Двадцать минут на Манхэттене | страница 57



В один прекрасный день я сидел на крыльце напротив Джейн и обратил внимание на двух ребят, шедших по улице. Проходя мимо дерева Уилсона, у основания которого Джейн соорудила из проволочек что-то вроде ограждения, чтобы защитить цветы от собак и мусора, один из них нагнулся и снял клочок бумаги, наброшенный на календулы. Я обратил внимание, что в руке у него бумажный пакет из супермаркета, который он использовал в качестве мусорного. Потом этот человек перешел к другому дереву и повторил то же самое.

Меня это ужасно растрогало. Ведь именно череда таких мелких событий и делает городскую жизнь приемлемой, даже прекрасной, и спасает нас от гоббсовских джунглей, столь долгое время остававшихся наиболее подходящей метафорой для описания городской жизни. В своих «Путях в утопию» Мартин Бубер писал: «Порою я думаю, что каждый раз, когда в многоквартирном доме я ощущаю добрососедскую помощь, волну теплого товарищества… это увеличивает мировую общность». И впрямь.


Все мы видели это маленькое оповещение в самолетном туалете: «Для удобства следующего пассажира, пожалуйста, протрите полотенцем раковину». Самолеты – занятные теплицы цивилизованного поведения. Стесняющие и гомогенизирующие, лишающие вас возможности наведаться в туалет, не побеспокоив соседа, стискивающие без возможности поерзать, воздушные путешествия осуществимы лишь при условии заведомо хорошего поведения.

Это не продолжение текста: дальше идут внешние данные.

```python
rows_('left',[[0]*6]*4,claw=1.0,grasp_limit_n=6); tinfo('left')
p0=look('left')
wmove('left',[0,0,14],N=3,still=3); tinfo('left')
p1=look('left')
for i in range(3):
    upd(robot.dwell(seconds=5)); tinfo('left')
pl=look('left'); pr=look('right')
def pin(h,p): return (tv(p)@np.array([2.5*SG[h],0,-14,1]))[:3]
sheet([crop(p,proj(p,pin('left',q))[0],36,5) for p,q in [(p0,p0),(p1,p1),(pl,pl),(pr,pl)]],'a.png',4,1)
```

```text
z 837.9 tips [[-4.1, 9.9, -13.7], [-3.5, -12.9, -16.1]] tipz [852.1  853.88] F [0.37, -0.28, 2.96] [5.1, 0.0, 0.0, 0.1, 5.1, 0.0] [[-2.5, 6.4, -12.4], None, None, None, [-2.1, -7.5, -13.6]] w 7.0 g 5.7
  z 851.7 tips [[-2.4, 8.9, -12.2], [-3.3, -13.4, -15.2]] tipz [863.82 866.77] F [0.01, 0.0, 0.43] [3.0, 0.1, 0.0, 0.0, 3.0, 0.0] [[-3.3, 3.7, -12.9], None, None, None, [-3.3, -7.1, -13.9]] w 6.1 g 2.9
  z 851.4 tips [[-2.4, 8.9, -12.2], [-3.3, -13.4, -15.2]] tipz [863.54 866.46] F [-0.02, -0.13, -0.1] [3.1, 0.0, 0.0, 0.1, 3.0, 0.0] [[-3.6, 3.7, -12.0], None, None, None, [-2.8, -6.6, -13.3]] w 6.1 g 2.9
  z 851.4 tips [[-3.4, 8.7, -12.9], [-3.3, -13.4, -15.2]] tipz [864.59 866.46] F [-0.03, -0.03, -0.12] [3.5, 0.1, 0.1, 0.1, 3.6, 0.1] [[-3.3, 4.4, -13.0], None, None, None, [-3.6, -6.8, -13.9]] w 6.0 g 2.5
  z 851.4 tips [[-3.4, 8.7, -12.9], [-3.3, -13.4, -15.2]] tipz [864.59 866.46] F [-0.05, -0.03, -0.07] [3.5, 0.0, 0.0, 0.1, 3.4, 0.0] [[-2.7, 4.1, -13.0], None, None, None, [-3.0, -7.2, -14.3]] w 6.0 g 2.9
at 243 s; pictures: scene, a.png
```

Формы этого добрососедства скрупулезно – в дюймах – просчитаны, в среде, в которой разделение публичного и личного сведено к минимуму в контексте пространства для ног и рук, деликатной необходимости спать рядом с чужим человеком, безусловном требовании держать место в чистоте и порядке, не обращая внимания на неотступный взгляд вашего соседа по ряду с угрожающего вида остроносыми ботинками.

Момент истины настал для меня несколько лет назад, когда я стоял в самолетной уборной. Я закончил мыть руки и протер бумажным полотенцем нержавеющую раковину. Я тер ее до тех пор, пока мокрые пятна не исчезли и с самой раковины, и со столешницы, а потом принялся за зеркало. Потом я обнаружил, что сижу на полу, со свежим полотенцем в руках и вытираю его досуха. Вдруг я осознал: я согнулся в три погибели в уборной «Боинга-767», в руке у меня бумажное полотенце и я натираю им пол. Неужели мой невроз нынче разыгрался сильнее обычного? Не думаю, что мой жест был проявлением чистого бессребреничества – ведь предназначался он не только следующему пассажиру, но и служил своего рода посланием пассажиру предыдущему, проявившему небрежность, хотя он никак не мог его видеть и оценить.